La perspective d’une normalisation économique ne sera, quant à elle, pas populaire parmi les élites de la République islamique au cours des prochaines années en raison de la désillusion provoquée par le retour des sanctions économiques américaines à partir de mai 2018, au moment du retrait de Washington du JCPoA.

« L’extraterritorialité des lois américaines a marqué l’échec de la stratégie du Guide suprême, qui cherchait à diviser l’Occident en laissant les « modérés » développer une politique économique ouverte aux investissements européens », tient à préciser Clément Therme, chercheur associé à l’Institut universitaire européen de Florence, dans l’ouvrage : « Joe Biden et le Moyen-Orient » publié chez Erick Bonnie.
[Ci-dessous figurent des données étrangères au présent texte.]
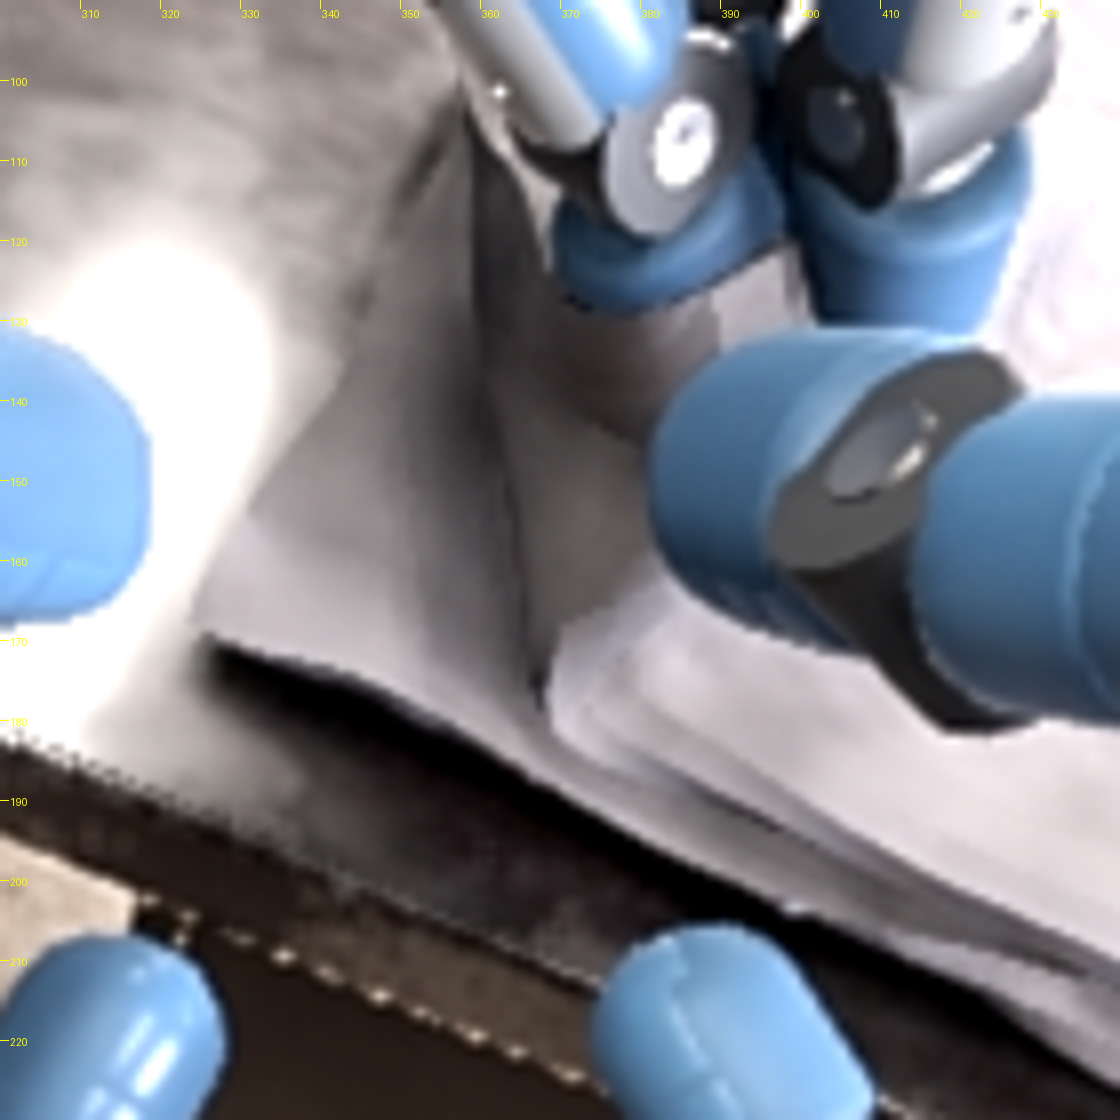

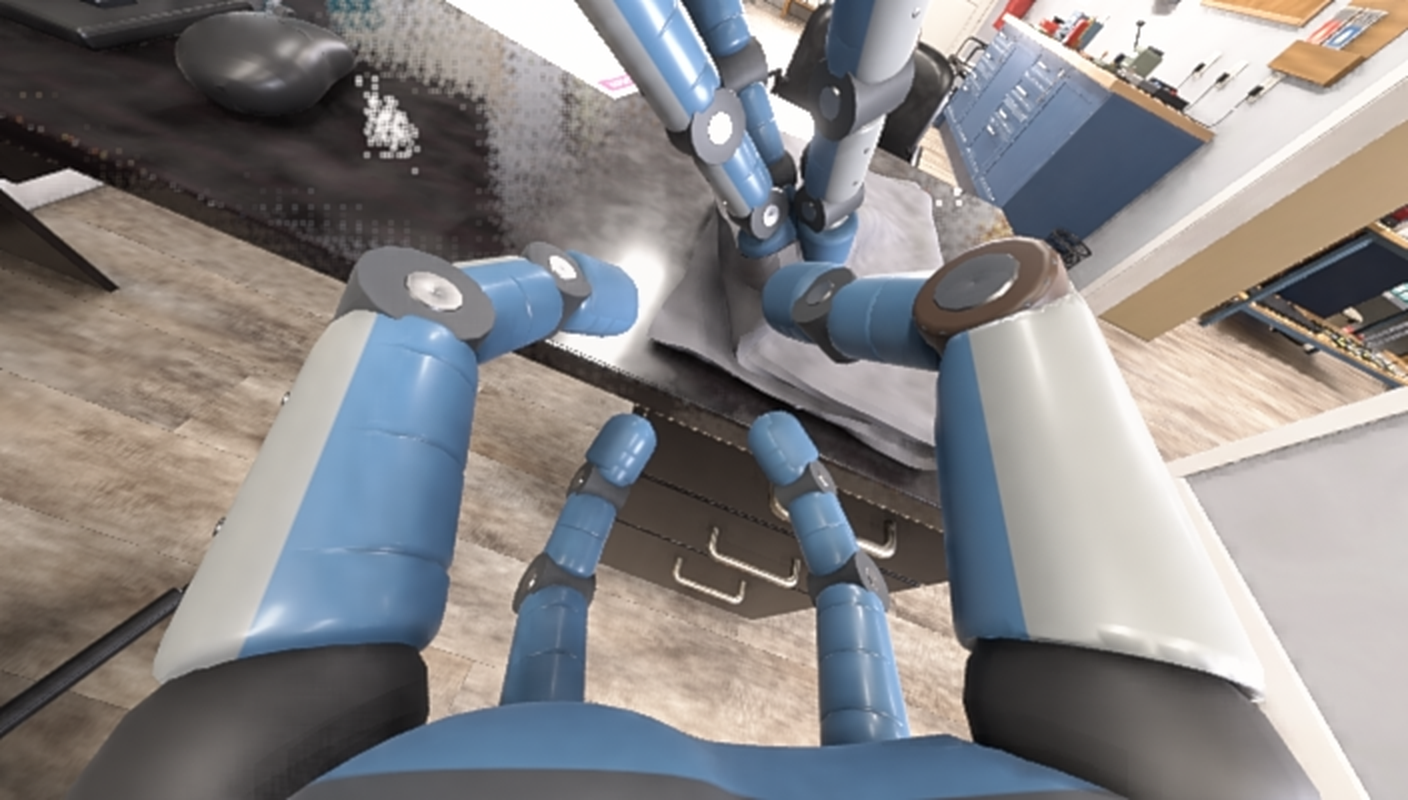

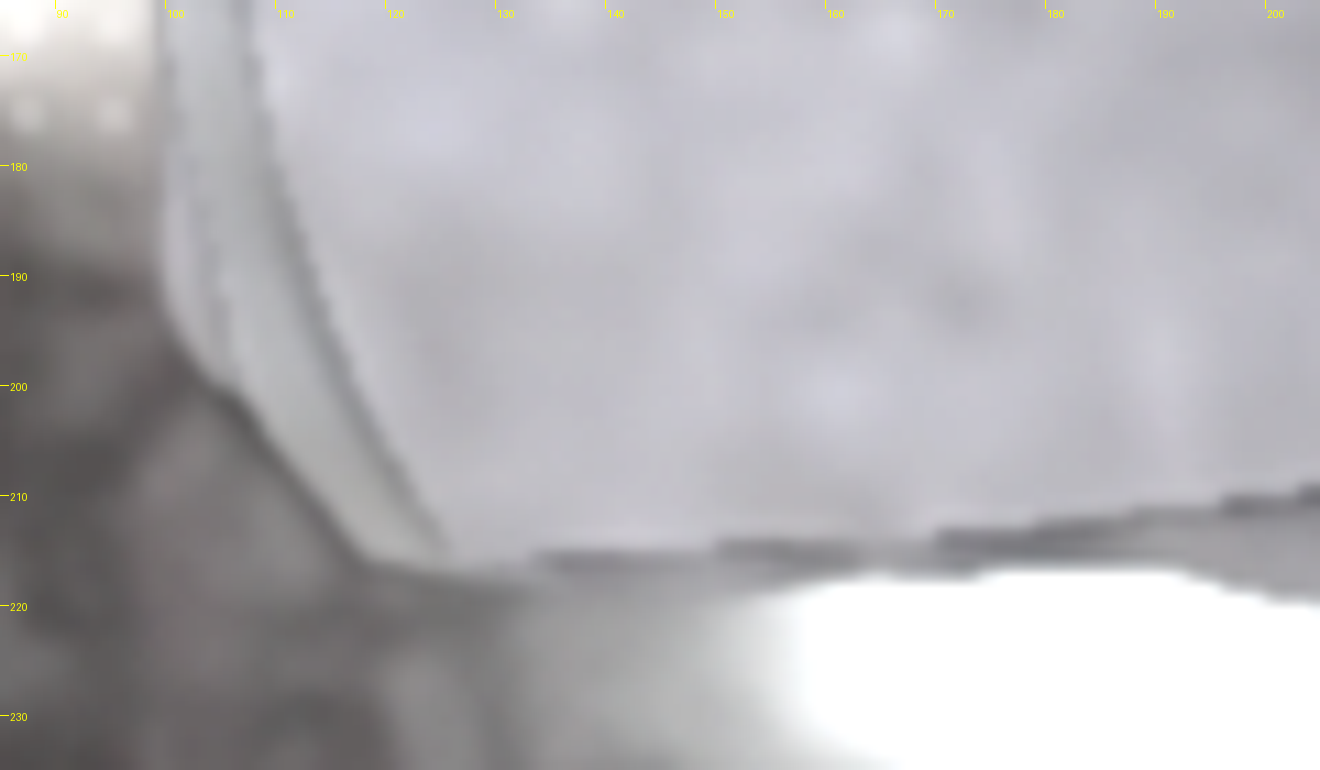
Aussi la construction d’un nouveau partenariat économique entre l’Iran et les États européens dépend toujours de la bonne volonté de Washington et l’administration de Joe Biden pourrait souhaiter que les alliés européens jouent à nouveau le rôle de partenaire junior de Washington afin d’éviter une confrontation militaire avec la République islamique.

Nécessité faisant loi, la politique des sanctions américaine à l’égard de l’Iran couplée avec la crise de la Covid-19 souvent qualifiée de « Moment Tchernobyl » par Téhéran depuis les deux dernières années a poussé le régime, autant que le manque de solidarité efficace de la part des Européens, à reconsidérer ses partenariats. L’ouverture à l’Est et notamment vers la Chine, son premier partenaire économique, pourrait lui permettre du soutien occidental pour redynamiser son économie.
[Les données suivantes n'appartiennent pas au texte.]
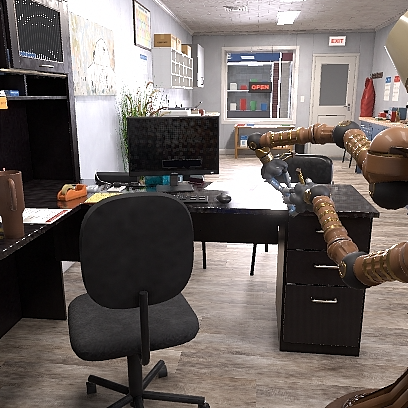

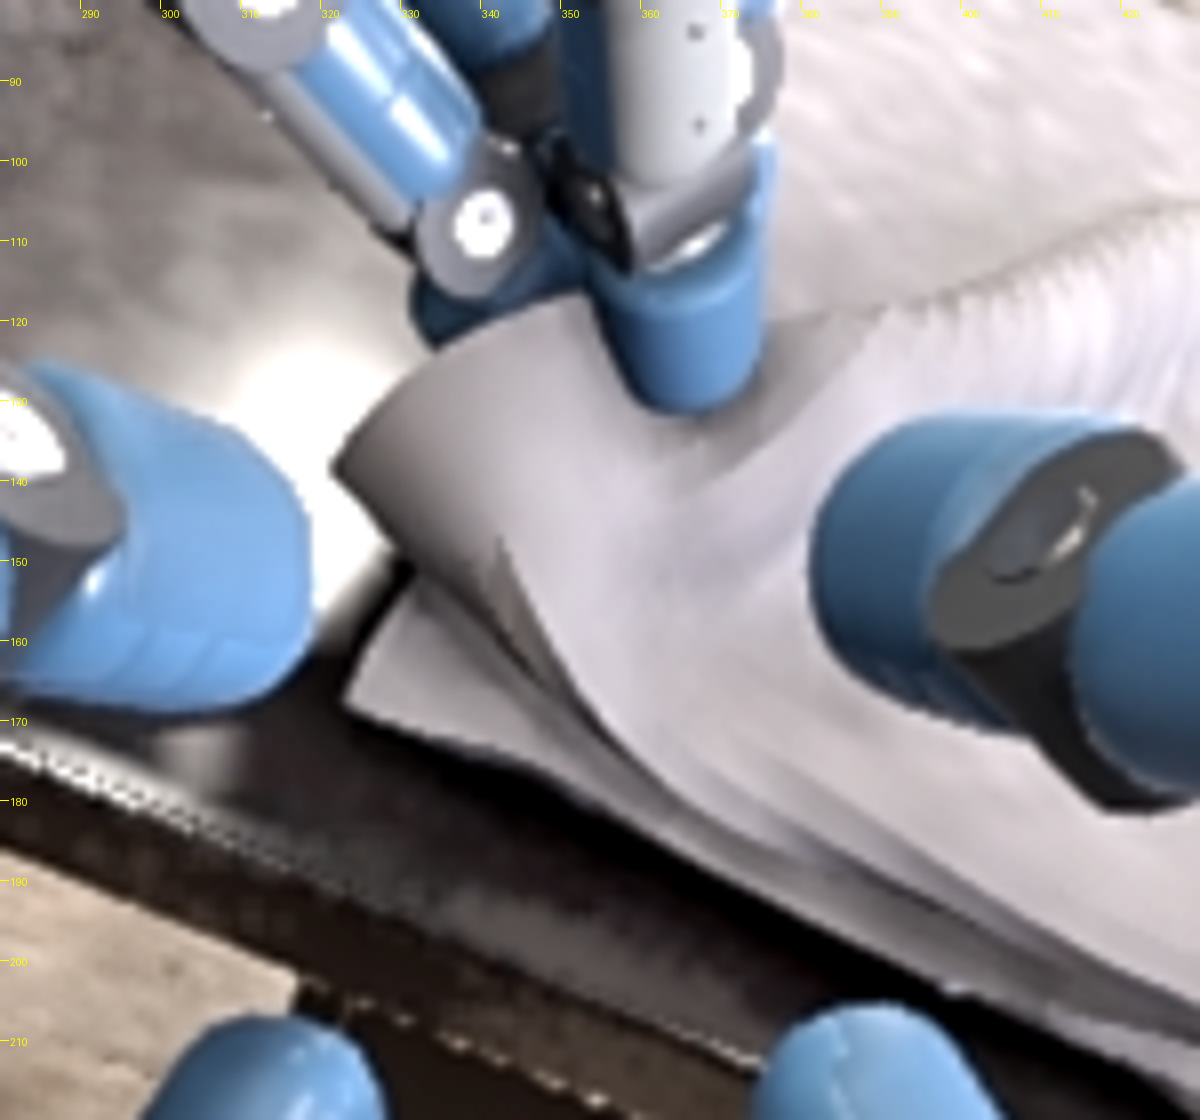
C’est ainsi que le « Lion-Dragon deal » signé en juin 2019 unira les deux pays pendant un quart de siècle, période au cours de laquelle Beijing s’est engagée à investir 400 milliards de dollars en Iran, tant dans le domaine industriel que dans les infrastructures de transport, notamment « vertes » (à savoir une liaison ferroviaire électrifiée de 500 km est ainsi prévue entre Téhéran et Mashad ainsi qu’un train à grand vitesse entre Téhéran , Qom et Ispahan) rappelle Maître Ardavan Amir-Aslani dans son ouvrage « Le siècle des défis » publié chez l’Archipel.
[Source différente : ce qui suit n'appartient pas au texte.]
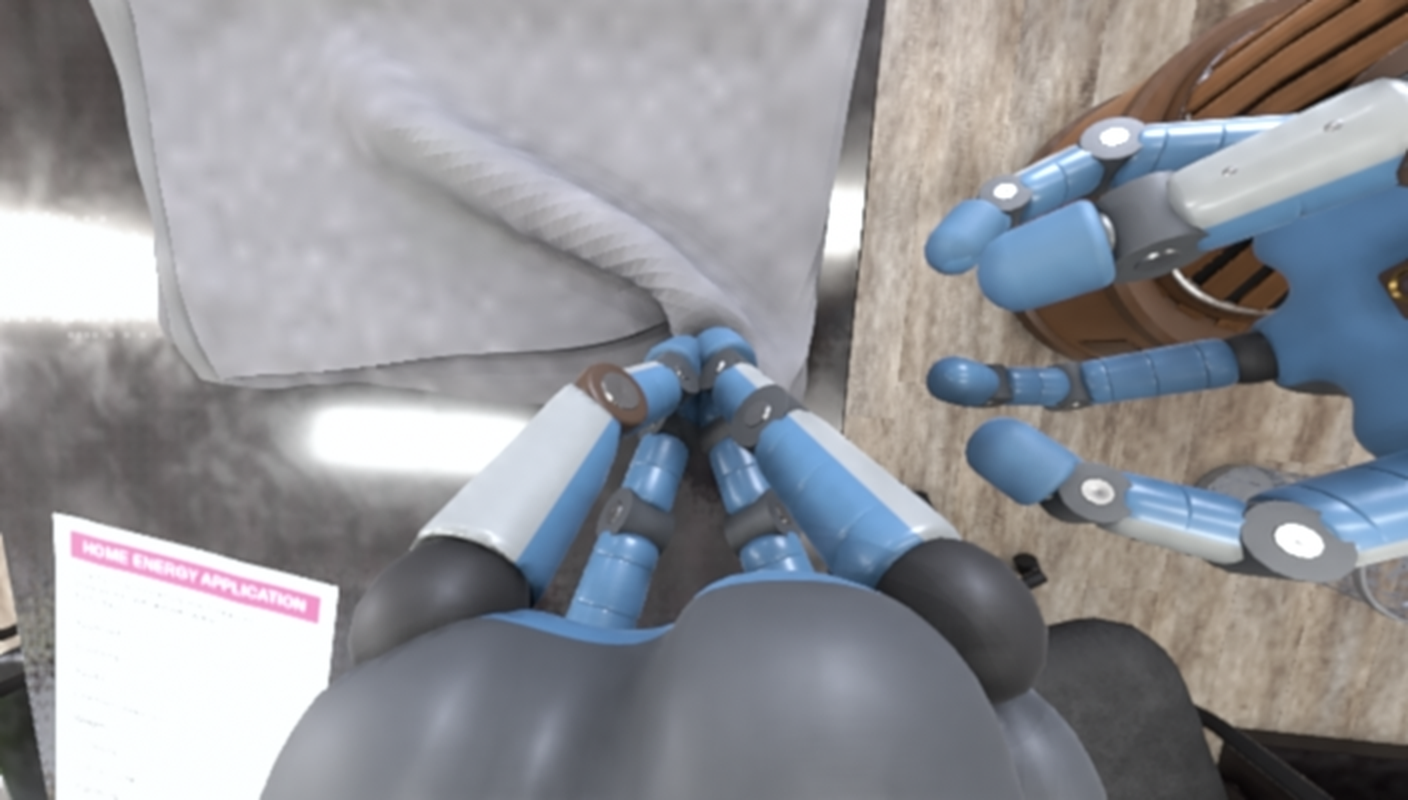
Etant entendu qu’il s’agit pour Téhéran d’un point stratégique et central des « Routes de la Soie » en reliant le Xiinjang à l’Asie Centrale puis à l’Europe, en passant par la Turquie. En contrepartie, la Chine pourra se fournir en pétrole et gaz iranien à tarif préférentiel.

Qu’on y songe, depuis 2020, la Chine a supplanté l’Union européenne comme premier partenaire commercial de l’Iran. En effet, après le retrait il y a trois ans de l’Amérique de l’accord nucléaire avec l’Iran du 14 juillet 2015 (dit JCPoA), les firmes européennes ont toutes suspendu leur commerce avec Téhéran, par peur de représailles du Trésor américain, ou simplement par manque de banques volontaires pour effectuer les transactions.

Par ce pacte, « la Chine applique l’un des plus vieux principes de la géopolitique : « Les ennemis de mes ennemis sont mes amis ». Elle est la cible de sanctions américaines de plus en plus nombreuses, prises pour punir son indifférence aux droits de l’homme (à Hong-Kong ou au Xinjiang) ou son mépris de la propriété intellectuelle occidentale. Elle s’allie donc avec la Perse, pays économiquement et politiquement boycotté par les Américains depuis plus de quarante ans » souligne Renaud Girard, éditorialiste en Relations Internationales au Figaro.